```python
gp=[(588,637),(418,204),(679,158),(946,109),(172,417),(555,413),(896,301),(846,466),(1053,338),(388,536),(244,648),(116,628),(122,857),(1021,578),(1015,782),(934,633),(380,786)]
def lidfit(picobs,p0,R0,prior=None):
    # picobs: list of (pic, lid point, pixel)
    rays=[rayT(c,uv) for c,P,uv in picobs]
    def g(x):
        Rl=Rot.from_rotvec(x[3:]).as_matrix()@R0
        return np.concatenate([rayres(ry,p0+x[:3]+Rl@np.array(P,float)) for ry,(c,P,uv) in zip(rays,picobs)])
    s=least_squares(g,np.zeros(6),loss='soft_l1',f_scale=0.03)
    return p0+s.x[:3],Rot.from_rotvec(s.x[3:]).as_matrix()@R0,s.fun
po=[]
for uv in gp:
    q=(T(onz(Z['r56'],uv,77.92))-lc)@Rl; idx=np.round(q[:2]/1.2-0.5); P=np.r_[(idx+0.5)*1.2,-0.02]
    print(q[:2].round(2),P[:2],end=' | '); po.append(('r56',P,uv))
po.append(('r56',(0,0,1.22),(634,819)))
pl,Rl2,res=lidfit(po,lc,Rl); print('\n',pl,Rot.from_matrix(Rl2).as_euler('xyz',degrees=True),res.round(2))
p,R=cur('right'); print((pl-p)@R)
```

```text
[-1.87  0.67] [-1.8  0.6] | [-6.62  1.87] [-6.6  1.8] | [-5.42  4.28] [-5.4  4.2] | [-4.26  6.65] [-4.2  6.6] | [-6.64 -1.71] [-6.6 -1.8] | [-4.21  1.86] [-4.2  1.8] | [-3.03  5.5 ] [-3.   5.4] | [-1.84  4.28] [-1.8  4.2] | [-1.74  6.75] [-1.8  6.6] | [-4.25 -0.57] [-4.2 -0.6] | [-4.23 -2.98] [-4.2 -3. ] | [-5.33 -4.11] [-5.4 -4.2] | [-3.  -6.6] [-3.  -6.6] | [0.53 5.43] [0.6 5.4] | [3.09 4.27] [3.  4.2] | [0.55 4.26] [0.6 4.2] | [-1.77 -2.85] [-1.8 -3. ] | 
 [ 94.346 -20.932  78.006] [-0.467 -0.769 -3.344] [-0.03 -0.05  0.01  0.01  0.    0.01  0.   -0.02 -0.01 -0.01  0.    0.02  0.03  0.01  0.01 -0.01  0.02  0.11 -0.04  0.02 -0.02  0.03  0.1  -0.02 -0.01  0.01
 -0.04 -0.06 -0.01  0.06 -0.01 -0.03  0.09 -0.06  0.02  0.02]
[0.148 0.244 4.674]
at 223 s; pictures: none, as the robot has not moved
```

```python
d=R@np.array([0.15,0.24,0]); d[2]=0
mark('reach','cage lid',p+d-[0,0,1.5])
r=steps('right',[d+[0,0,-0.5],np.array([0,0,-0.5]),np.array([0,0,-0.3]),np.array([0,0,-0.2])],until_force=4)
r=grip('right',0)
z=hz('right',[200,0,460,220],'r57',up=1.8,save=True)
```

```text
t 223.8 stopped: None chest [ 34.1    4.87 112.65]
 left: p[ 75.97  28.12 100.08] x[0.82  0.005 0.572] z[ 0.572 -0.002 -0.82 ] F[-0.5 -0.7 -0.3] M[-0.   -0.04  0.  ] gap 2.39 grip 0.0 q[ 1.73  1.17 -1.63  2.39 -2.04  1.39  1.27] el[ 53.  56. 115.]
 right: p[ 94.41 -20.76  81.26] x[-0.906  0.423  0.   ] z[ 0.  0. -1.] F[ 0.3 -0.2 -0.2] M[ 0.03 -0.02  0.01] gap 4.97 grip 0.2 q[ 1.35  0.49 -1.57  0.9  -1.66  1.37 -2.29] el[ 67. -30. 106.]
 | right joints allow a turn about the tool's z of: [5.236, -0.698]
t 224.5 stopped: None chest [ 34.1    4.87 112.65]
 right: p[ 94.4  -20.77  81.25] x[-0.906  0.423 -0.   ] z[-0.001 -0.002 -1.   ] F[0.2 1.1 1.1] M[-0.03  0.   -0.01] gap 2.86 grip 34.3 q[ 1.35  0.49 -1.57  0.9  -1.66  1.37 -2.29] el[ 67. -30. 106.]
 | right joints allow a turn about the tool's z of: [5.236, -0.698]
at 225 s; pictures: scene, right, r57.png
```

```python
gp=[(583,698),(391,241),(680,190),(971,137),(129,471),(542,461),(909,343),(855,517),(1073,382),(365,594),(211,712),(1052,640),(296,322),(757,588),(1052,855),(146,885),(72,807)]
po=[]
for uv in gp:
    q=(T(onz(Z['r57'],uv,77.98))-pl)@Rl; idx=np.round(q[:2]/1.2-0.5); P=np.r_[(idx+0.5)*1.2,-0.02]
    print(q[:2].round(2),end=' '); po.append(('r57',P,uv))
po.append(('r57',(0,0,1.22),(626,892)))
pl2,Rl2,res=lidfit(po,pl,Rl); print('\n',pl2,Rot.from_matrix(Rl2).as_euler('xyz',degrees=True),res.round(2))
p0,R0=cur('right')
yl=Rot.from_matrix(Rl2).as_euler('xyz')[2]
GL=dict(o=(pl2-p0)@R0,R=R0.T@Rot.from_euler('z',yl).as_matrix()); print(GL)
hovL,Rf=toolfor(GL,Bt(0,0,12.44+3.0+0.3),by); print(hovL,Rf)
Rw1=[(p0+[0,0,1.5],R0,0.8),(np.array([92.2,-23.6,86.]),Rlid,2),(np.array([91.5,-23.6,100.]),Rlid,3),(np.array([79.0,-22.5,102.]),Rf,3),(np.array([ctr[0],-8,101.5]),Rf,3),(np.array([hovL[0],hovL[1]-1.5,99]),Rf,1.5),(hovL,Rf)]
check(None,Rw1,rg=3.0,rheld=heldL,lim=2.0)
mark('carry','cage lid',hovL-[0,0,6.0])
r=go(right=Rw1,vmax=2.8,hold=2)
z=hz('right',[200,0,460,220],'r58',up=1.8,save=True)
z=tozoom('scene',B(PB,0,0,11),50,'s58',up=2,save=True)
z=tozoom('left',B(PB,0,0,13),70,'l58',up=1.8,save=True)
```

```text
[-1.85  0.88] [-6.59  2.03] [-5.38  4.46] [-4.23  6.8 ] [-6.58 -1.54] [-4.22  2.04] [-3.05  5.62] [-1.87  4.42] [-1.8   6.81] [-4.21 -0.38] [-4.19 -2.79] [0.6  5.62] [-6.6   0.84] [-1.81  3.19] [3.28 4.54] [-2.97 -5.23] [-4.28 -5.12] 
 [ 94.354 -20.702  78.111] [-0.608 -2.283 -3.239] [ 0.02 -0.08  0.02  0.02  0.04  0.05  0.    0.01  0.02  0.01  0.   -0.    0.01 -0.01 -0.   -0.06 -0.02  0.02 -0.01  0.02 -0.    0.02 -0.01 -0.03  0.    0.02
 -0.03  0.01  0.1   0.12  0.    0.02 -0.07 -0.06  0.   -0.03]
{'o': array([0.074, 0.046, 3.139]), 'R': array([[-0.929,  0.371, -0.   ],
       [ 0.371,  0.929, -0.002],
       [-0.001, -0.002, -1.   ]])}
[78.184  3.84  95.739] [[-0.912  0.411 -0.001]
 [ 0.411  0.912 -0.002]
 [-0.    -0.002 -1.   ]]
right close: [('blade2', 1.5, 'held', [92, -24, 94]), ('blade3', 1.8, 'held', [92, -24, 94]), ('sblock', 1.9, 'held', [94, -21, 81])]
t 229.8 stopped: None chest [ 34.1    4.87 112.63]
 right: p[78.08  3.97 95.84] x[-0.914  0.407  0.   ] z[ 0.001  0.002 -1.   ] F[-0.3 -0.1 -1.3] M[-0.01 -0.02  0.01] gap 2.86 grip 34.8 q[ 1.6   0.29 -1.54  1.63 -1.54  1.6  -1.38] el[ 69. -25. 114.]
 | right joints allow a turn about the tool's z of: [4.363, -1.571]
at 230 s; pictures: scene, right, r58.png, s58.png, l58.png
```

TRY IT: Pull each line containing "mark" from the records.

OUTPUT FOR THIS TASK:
mark('reach','cage lid',p+d-[0,0,1.5])
mark('carry','cage lid',hovL-[0,0,6.0])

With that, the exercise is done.